John L. McFadyen of Lloyd & Henniger, St. Petersburg, for appellant.
Christopher C. Ferguson and Robert F. Nunez, St. Petersburg, for appellees.
OTT, Judge.
The appellant filed a complaint against the appellees (attorneys) in malpractice. The complaint alleged that the appellees had negligently failed to file an action for wrongful death of appellant's husband within the period allowed by the applicable statute of limitations.
Appellees filed a Motion to Dismiss, Abate and Strike Complaint and an Answer. *1145 In the final analysis the appellees pleaded that a still pending and active wrongful death action by appellant as personal representative of her deceased husband's estate required abatement of the malpractice action. The wrongful death action was against an entirely different party defendant and his liability insurance carrier. The trial court granted the appellees' motion to abate and entered an order dismissing appellant's "[c]omplaint and cause of action."
Both parties conceded at the hearing on the motion to abate that the statute of limitations had been pleaded by the defendants in the wrongful death action; that the applicable period of limitation for a wrongful death action is 2 years; that the wrongful death action was not filed within 2 years of the date of death; that the trial judge in the wrongful death action had ruled that the 2 year limitation period did not commence to run until the appointment of a personal representative for the estate of the decedent; that this court has denied a petition for writ of certiorari to review the trial judge's ruling on the running of the limitations period but the question is still appealable; and, that the wrongful death action was, therefore, still pending.
We hold that there was not sufficient identity of parties and cause of action in the two suits to support the order of abatement and dismissal of the cause of action for malpractice. 1 Fla.Jur. Abatement and Revival §§ 5, 6, 8 (1955). It is far from clear that the ultimate final judgment in the wrongful death action could be pleaded as a bar to the malpractice action. Horter v. Commercial Bank & Trust Co., 99 Fla. 678, 126 So. 909 (Fla. 1930). This would at least be dependent upon which party the final judgment was entered against and upon what basis such final judgment was entered.

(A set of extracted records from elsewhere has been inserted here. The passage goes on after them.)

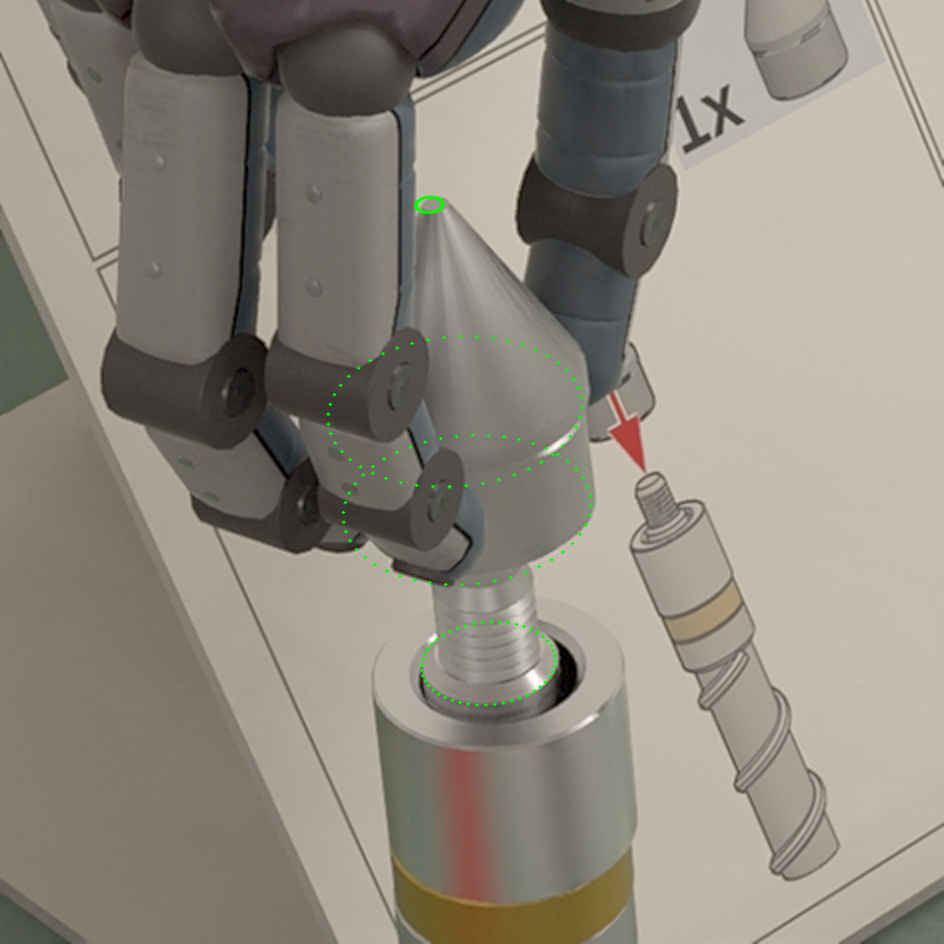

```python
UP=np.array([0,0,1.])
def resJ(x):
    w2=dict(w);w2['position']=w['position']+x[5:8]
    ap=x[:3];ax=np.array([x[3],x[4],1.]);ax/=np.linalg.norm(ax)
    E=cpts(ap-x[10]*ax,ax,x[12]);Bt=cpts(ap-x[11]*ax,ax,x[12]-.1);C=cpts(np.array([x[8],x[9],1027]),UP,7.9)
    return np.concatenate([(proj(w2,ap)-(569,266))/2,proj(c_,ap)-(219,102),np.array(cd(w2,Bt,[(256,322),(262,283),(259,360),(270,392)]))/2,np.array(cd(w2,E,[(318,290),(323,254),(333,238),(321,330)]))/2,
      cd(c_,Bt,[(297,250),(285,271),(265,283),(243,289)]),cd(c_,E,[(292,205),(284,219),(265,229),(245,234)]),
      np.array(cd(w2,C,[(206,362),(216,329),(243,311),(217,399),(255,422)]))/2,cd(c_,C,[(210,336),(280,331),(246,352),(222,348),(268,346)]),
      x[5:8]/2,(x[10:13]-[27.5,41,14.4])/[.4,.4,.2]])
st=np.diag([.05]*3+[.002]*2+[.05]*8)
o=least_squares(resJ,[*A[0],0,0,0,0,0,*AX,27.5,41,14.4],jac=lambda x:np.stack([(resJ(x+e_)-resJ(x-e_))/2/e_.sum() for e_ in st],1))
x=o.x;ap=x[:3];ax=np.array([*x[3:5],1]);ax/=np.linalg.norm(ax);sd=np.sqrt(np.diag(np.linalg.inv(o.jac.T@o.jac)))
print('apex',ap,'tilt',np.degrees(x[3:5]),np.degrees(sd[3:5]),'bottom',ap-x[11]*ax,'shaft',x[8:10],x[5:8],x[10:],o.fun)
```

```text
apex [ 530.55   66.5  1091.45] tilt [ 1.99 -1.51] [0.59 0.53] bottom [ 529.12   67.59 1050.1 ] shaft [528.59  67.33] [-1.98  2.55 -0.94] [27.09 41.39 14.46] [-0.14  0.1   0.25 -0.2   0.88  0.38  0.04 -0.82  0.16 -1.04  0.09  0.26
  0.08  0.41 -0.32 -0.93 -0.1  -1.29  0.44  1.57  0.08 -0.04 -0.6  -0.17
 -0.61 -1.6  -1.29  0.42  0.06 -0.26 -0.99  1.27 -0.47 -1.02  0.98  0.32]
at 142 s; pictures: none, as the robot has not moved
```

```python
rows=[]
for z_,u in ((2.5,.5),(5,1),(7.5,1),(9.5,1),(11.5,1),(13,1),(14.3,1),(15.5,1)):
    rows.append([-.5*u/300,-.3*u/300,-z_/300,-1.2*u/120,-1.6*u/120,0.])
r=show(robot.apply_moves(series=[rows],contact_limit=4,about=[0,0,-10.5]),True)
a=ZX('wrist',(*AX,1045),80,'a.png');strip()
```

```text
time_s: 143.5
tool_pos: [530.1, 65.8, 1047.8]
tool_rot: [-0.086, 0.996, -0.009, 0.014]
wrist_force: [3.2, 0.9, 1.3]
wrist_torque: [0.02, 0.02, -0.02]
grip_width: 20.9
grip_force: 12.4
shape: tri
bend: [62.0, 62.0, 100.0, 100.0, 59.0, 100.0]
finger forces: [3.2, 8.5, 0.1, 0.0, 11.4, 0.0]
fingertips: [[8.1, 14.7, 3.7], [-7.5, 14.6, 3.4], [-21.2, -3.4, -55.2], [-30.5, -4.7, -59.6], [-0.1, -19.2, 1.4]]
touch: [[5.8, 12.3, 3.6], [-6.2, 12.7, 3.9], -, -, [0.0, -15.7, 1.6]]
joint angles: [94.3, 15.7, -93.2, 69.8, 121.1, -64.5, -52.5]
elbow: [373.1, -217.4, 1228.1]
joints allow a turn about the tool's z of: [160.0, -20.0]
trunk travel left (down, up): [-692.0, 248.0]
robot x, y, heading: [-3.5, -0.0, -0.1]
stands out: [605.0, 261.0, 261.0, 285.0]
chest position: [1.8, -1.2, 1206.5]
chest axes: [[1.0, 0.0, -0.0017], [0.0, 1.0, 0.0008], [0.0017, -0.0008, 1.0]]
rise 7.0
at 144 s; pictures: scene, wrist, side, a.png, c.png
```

It is certainly true, however, that the outcome of the wrongful death case may have a definite bearing on the malpractice action and may even be arguably determinative, at least as to certain issues therein. Equally true is that if the personal representative had failed to institute the wrongful death action, such failure could very well have clouded her right to file or prosecute the malpractice action.

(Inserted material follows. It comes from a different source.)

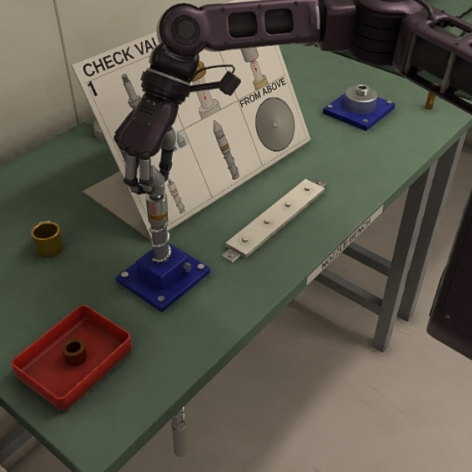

At the same time the uncertainty of the statute of limitation posture of the malpractice action fully warranted the commencement of the suit.[1]
Under all of the circumstances we conclude that the interests of the parties, together with the orderly and economical conduct of the litigation would best be served by a stay of further proceedings herein (the malpractice action) subject to further developments in the wrongful death action.
Accordingly, we set aside the order of the trial court dismissing the cause of action of the appellant and remand for the entry of a temporary stay order consistent with this opinion.
GRIMES, C.J., and DANAHY, J., concur.
[1] On March 20, 1975 appellant was advised by the appellees that the statute of limitations had run in the wrongful death action. The complaint in malpractice was filed on March 11, 1977 within the two year statute of limitations for malpractice set out in § 95.11, Fla. Stat. (1977).